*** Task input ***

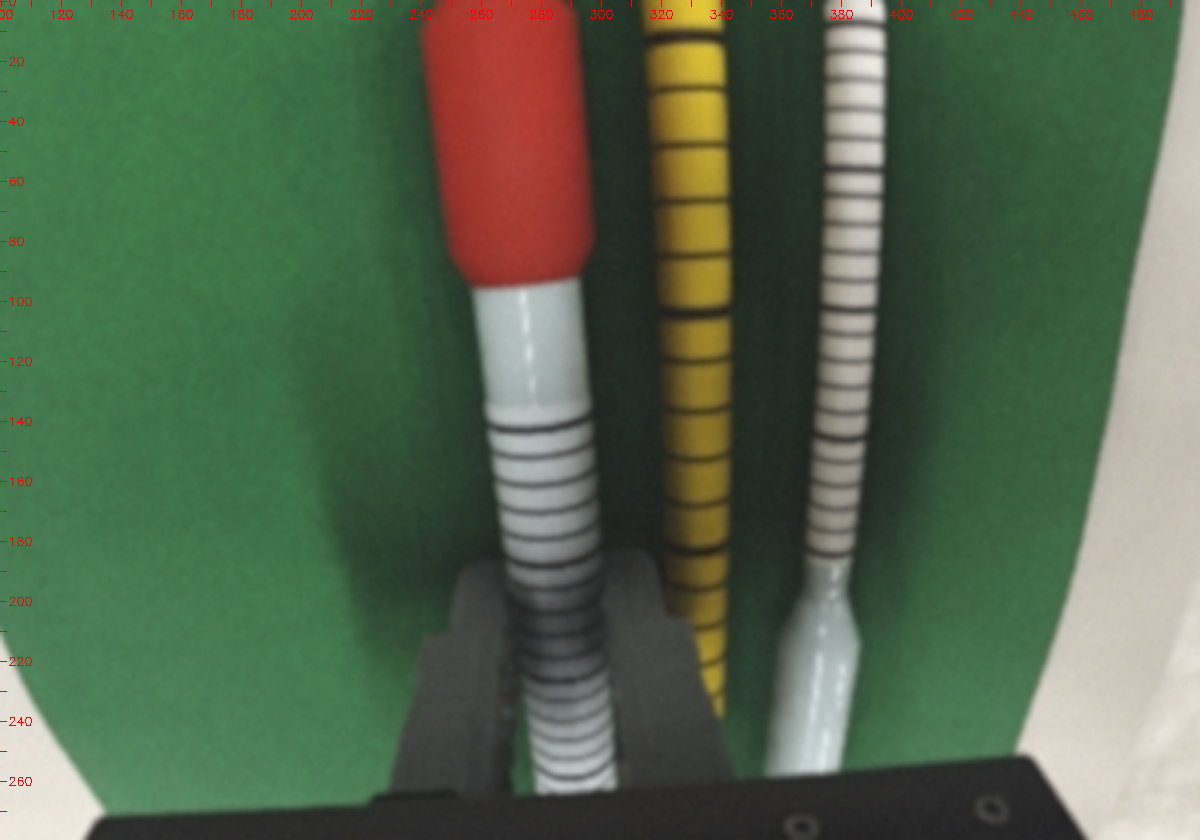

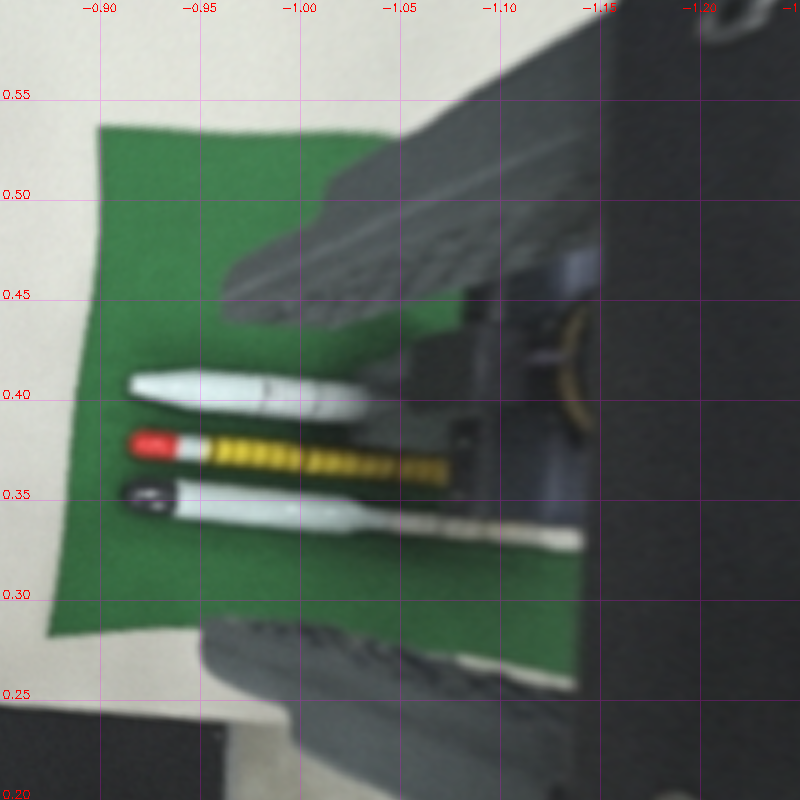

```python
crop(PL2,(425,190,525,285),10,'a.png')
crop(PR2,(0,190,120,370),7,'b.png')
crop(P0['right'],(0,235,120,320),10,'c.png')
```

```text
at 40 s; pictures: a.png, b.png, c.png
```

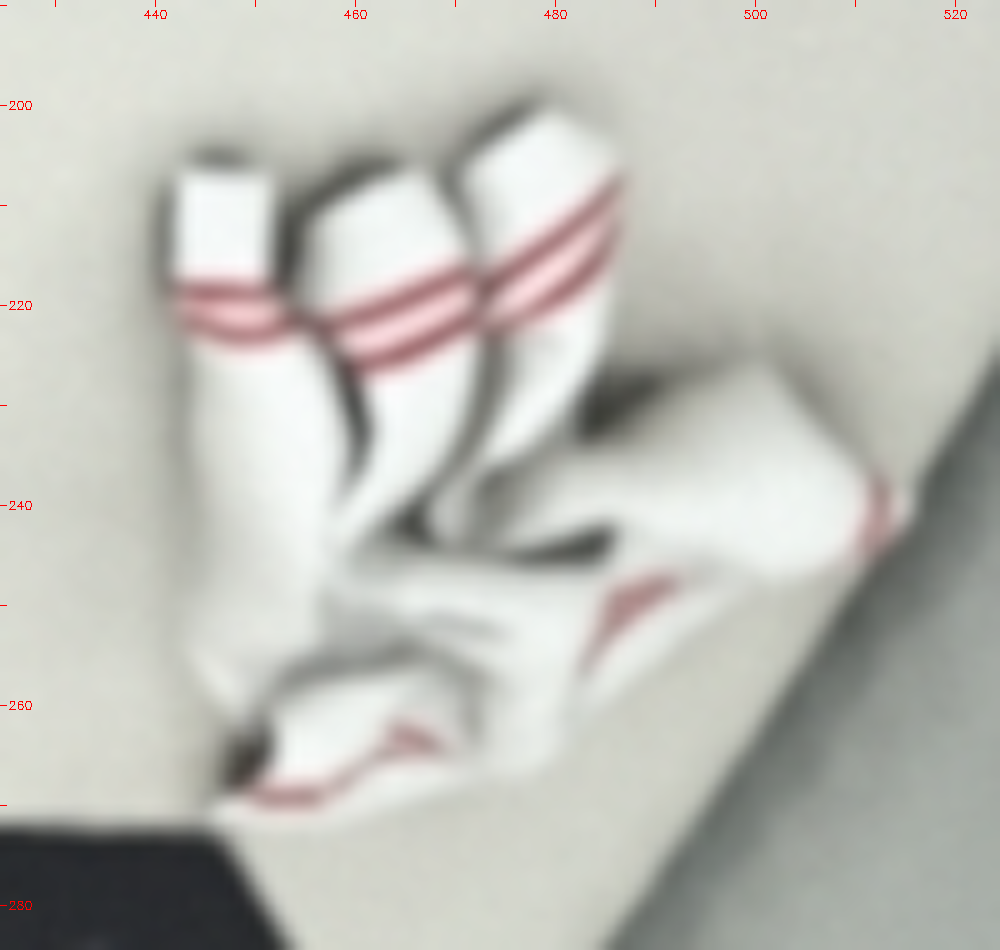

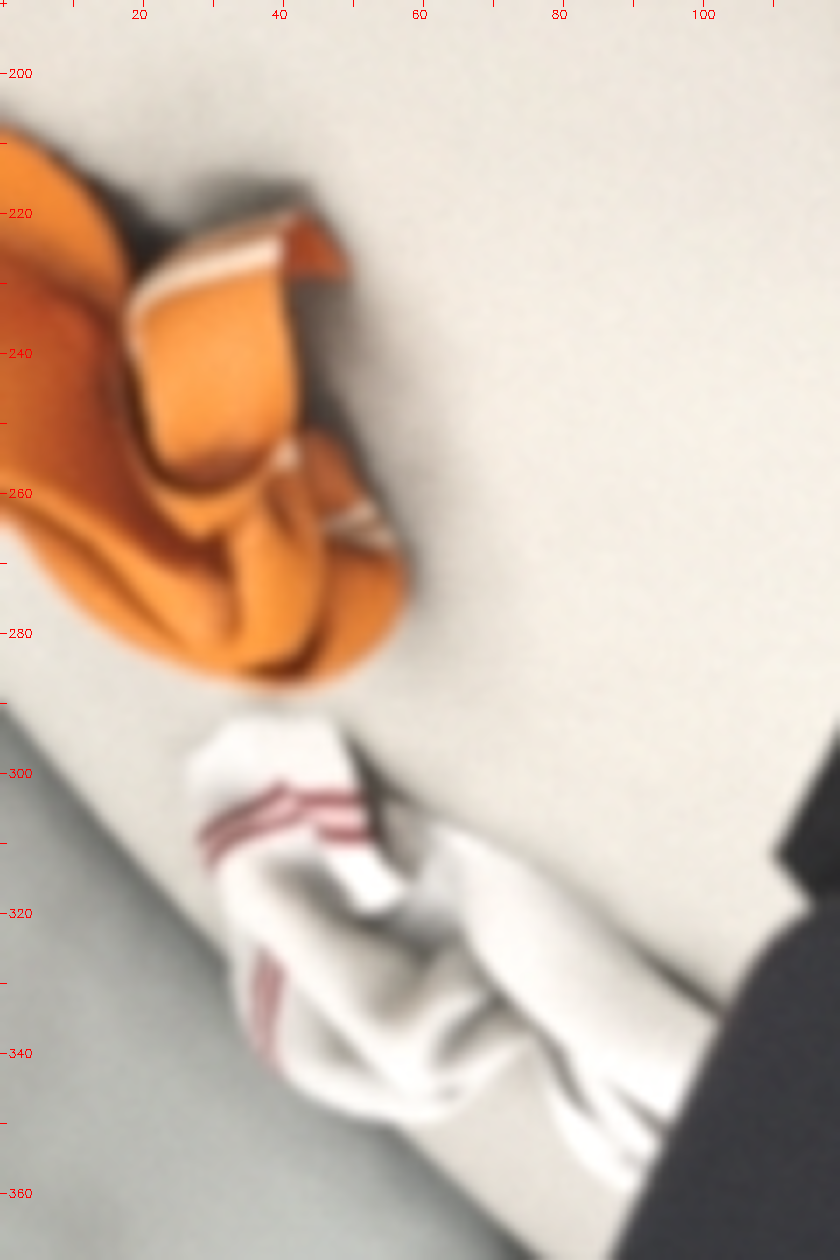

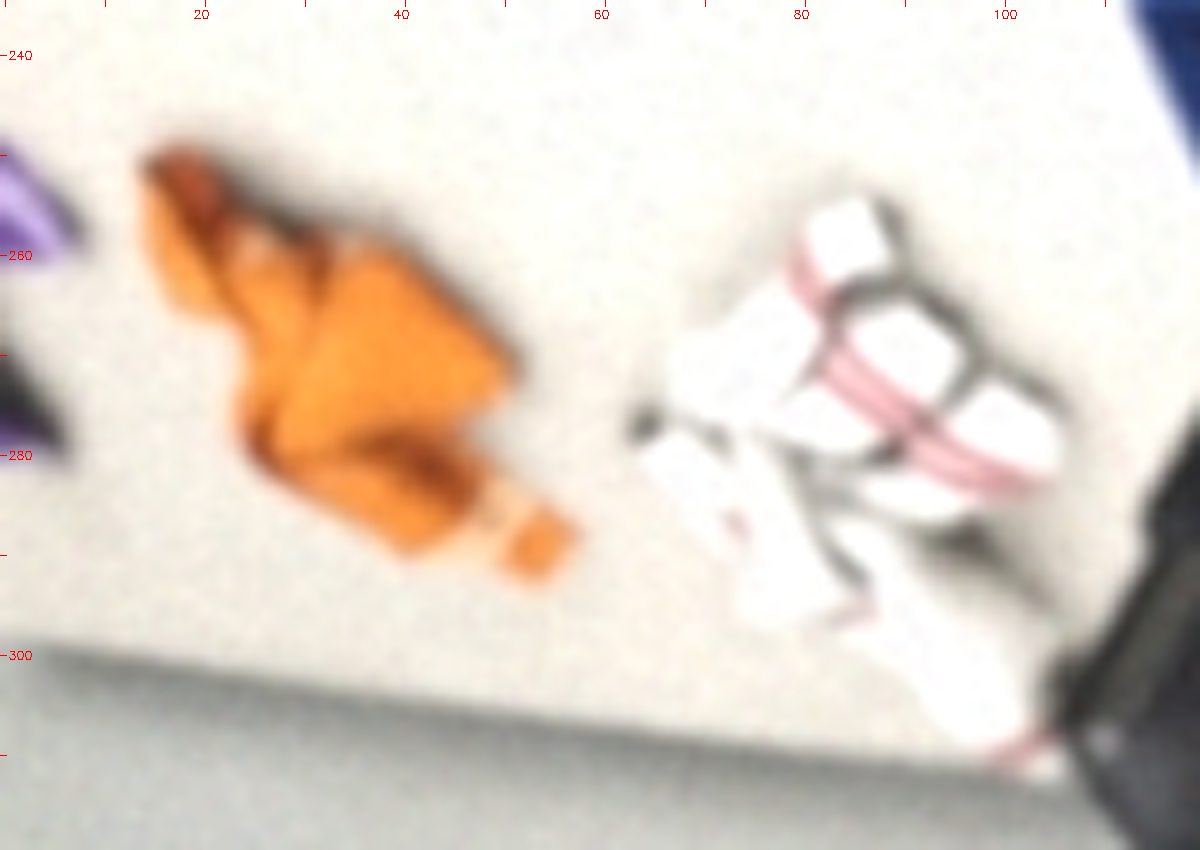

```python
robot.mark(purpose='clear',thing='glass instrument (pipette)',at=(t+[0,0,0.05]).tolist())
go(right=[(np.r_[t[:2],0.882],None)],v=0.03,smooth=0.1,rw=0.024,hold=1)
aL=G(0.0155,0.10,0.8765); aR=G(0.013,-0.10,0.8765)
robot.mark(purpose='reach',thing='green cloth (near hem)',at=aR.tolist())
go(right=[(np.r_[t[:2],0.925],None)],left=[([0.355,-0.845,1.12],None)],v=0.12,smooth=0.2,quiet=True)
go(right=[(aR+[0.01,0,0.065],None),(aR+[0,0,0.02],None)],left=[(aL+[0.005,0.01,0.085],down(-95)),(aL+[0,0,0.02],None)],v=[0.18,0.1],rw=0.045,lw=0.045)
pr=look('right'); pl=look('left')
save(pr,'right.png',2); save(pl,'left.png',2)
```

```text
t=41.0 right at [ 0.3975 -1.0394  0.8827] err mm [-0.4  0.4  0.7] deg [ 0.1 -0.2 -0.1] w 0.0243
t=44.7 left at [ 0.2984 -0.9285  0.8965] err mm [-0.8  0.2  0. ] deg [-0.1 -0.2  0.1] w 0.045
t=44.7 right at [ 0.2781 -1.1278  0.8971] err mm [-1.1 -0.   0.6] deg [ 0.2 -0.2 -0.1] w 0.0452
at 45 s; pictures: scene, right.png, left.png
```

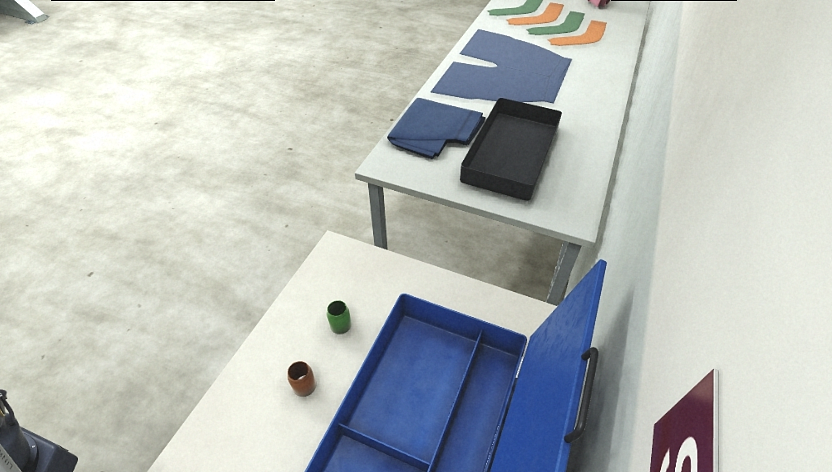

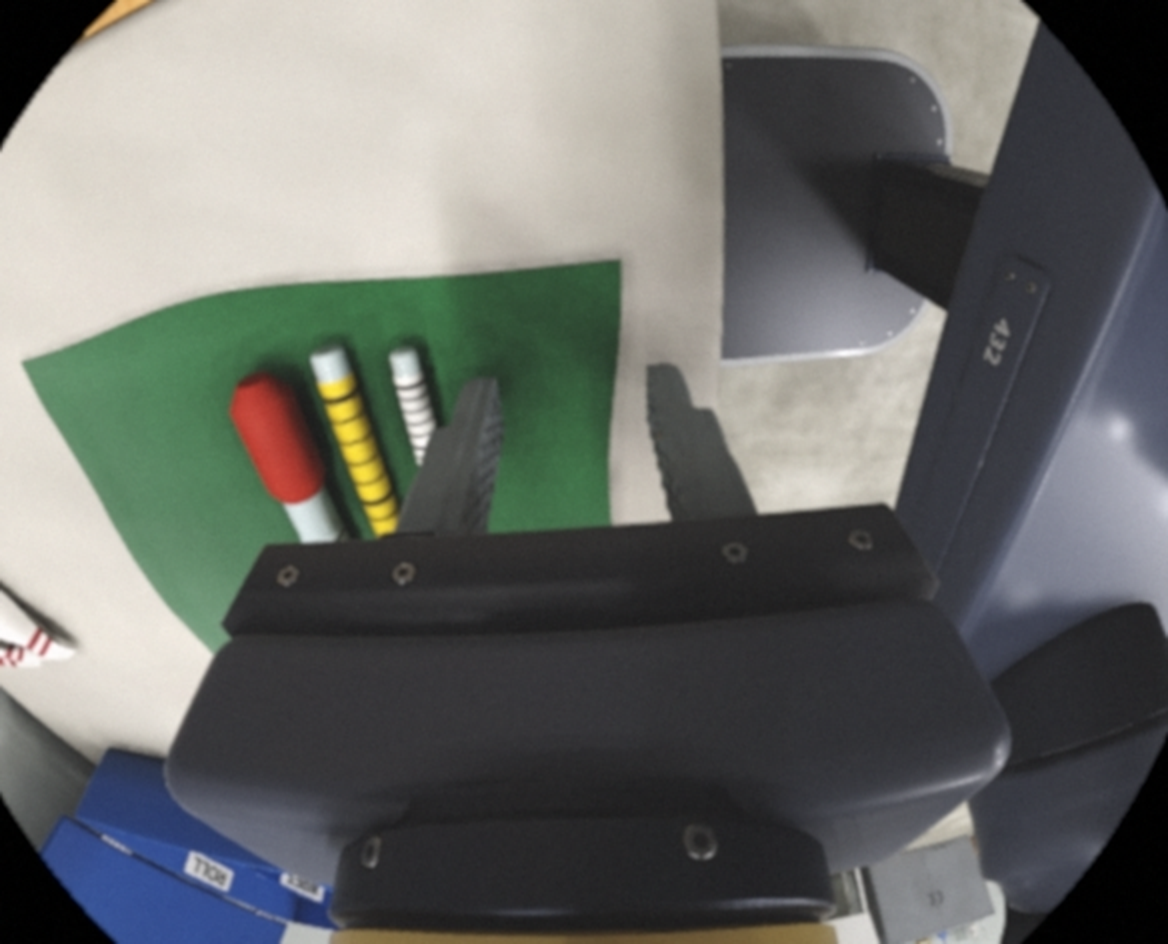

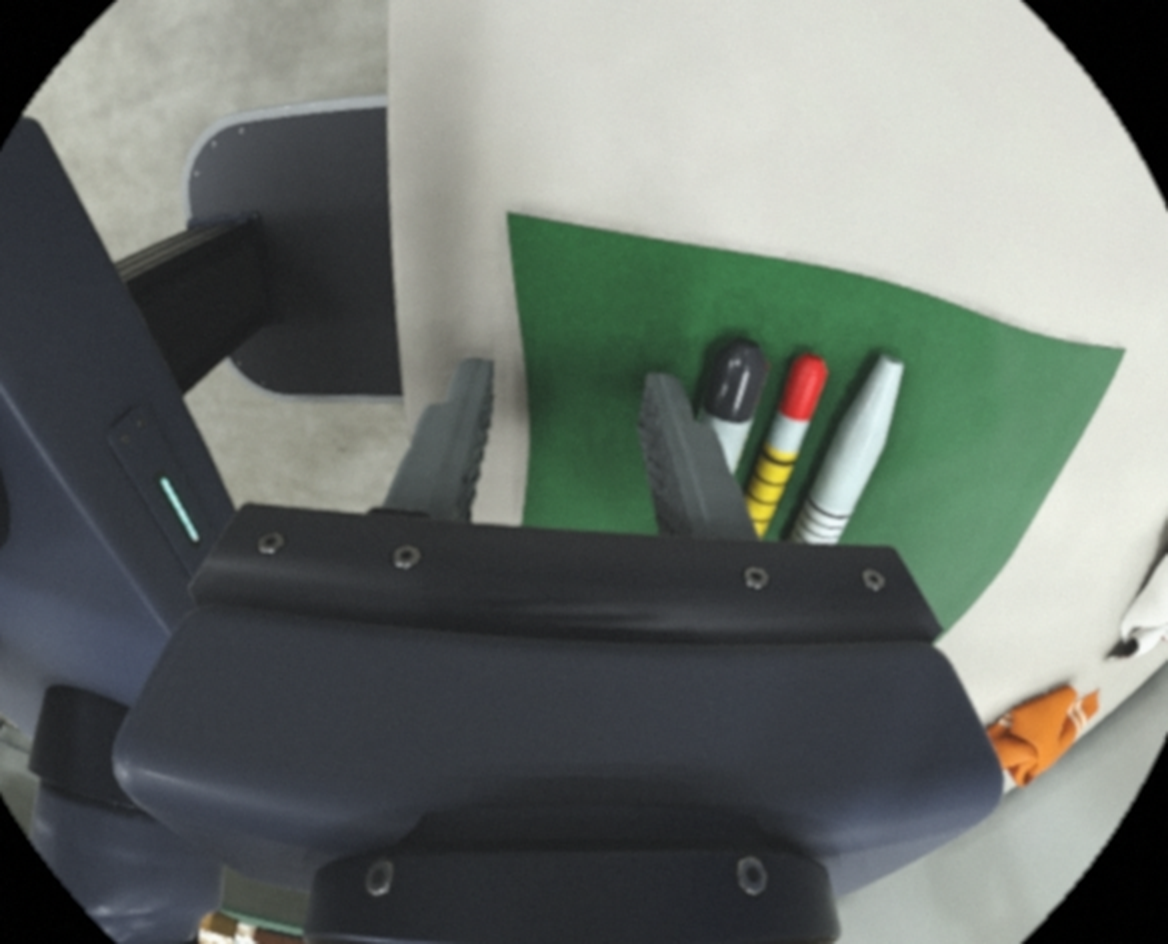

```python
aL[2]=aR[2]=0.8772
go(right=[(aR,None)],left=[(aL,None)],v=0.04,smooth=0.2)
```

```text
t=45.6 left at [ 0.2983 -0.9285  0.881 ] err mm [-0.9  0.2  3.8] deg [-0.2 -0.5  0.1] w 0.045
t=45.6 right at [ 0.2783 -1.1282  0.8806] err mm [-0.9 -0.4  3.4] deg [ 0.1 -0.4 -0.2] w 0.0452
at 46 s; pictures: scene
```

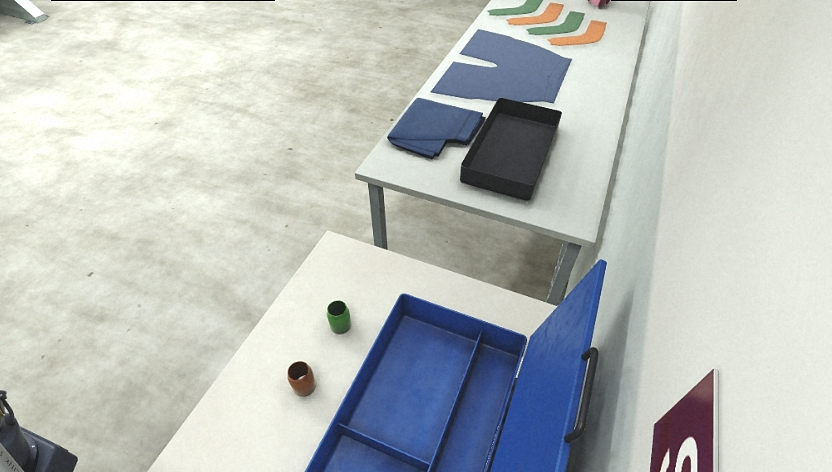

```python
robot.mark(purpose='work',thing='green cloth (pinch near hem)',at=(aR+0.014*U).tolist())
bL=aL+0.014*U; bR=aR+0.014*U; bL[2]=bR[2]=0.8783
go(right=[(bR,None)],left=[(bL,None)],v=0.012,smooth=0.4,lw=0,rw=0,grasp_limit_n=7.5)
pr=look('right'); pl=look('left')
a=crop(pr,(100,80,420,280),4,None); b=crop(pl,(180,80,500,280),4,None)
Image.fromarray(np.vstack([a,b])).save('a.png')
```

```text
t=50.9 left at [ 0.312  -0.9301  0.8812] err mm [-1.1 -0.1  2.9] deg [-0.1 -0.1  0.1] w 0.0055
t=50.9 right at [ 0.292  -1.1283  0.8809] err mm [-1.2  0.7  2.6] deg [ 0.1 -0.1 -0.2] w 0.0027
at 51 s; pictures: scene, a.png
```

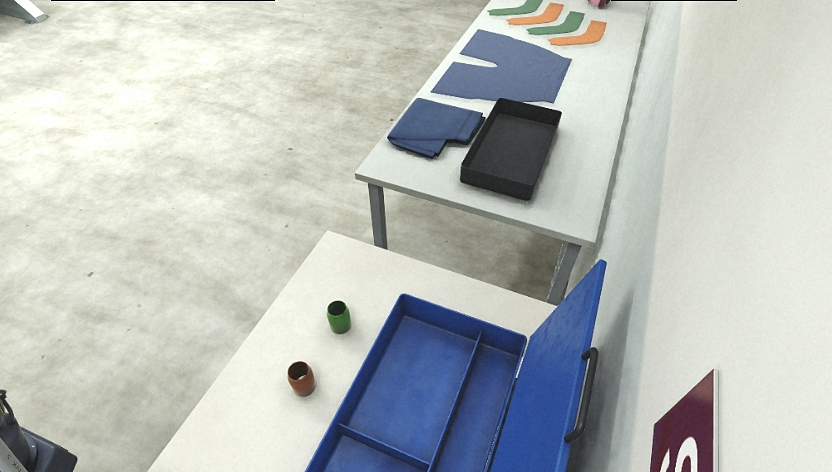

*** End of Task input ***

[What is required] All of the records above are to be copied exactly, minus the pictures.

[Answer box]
```python
crop(PL2,(425,190,525,285),10,'a.png')
crop(PR2,(0,190,120,370),7,'b.png')
crop(P0['right'],(0,235,120,320),10,'c.png')
```

```text
at 40 s; pictures: a.png, b.png, c.png
```




```python
robot.mark(purpose='clear',thing='glass instrument (pipette)',at=(t+[0,0,0.05]).tolist())
go(right=[(np.r_[t[:2],0.882],None)],v=0.03,smooth=0.1,rw=0.024,hold=1)
aL=G(0.0155,0.10,0.8765); aR=G(0.013,-0.10,0.8765)
robot.mark(purpose='reach',thing='green cloth (near hem)',at=aR.tolist())
go(right=[(np.r_[t[:2],0.925],None)],left=[([0.355,-0.845,1.12],None)],v=0.12,smooth=0.2,quiet=True)
go(right=[(aR+[0.01,0,0.065],None),(aR+[0,0,0.02],None)],left=[(aL+[0.005,0.01,0.085],down(-95)),(aL+[0,0,0.02],None)],v=[0.18,0.1],rw=0.045,lw=0.045)
pr=look('right'); pl=look('left')
save(pr,'right.png',2); save(pl,'left.png',2)
```

```text
t=41.0 right at [ 0.3975 -1.0394  0.8827] err mm [-0.4  0.4  0.7] deg [ 0.1 -0.2 -0.1] w 0.0243
t=44.7 left at [ 0.2984 -0.9285  0.8965] err mm [-0.8  0.2  0. ] deg [-0.1 -0.2  0.1] w 0.045
t=44.7 right at [ 0.2781 -1.1278  0.8971] err mm [-1.1 -0.   0.6] deg [ 0.2 -0.2 -0.1] w 0.0452
at 45 s; pictures: scene, right.png, left.png
```




```python
aL[2]=aR[2]=0.8772
go(right=[(aR,None)],left=[(aL,None)],v=0.04,smooth=0.2)
```

```text
t=45.6 left at [ 0.2983 -0.9285  0.881 ] err mm [-0.9  0.2  3.8] deg [-0.2 -0.5  0.1] w 0.045
t=45.6 right at [ 0.2783 -1.1282  0.8806] err mm [-0.9 -0.4  3.4] deg [ 0.1 -0.4 -0.2] w 0.0452
at 46 s; pictures: scene
```


```python
robot.mark(purpose='work',thing='green cloth (pinch near hem)',at=(aR+0.014*U).tolist())
bL=aL+0.014*U; bR=aR+0.014*U; bL[2]=bR[2]=0.8783
go(right=[(bR,None)],left=[(bL,None)],v=0.012,smooth=0.4,lw=0,rw=0,grasp_limit_n=7.5)
pr=look('right'); pl=look('left')
a=crop(pr,(100,80,420,280),4,None); b=crop(pl,(180,80,500,280),4,None)
Image.fromarray(np.vstack([a,b])).save('a.png')
```

```text
t=50.9 left at [ 0.312  -0.9301  0.8812] err mm [-1.1 -0.1  2.9] deg [-0.1 -0.1  0.1] w 0.0055
t=50.9 right at [ 0.292  -1.1283  0.8809] err mm [-1.2  0.7  2.6] deg [ 0.1 -0.1 -0.2] w 0.0027
at 51 s; pictures: scene, a.png
```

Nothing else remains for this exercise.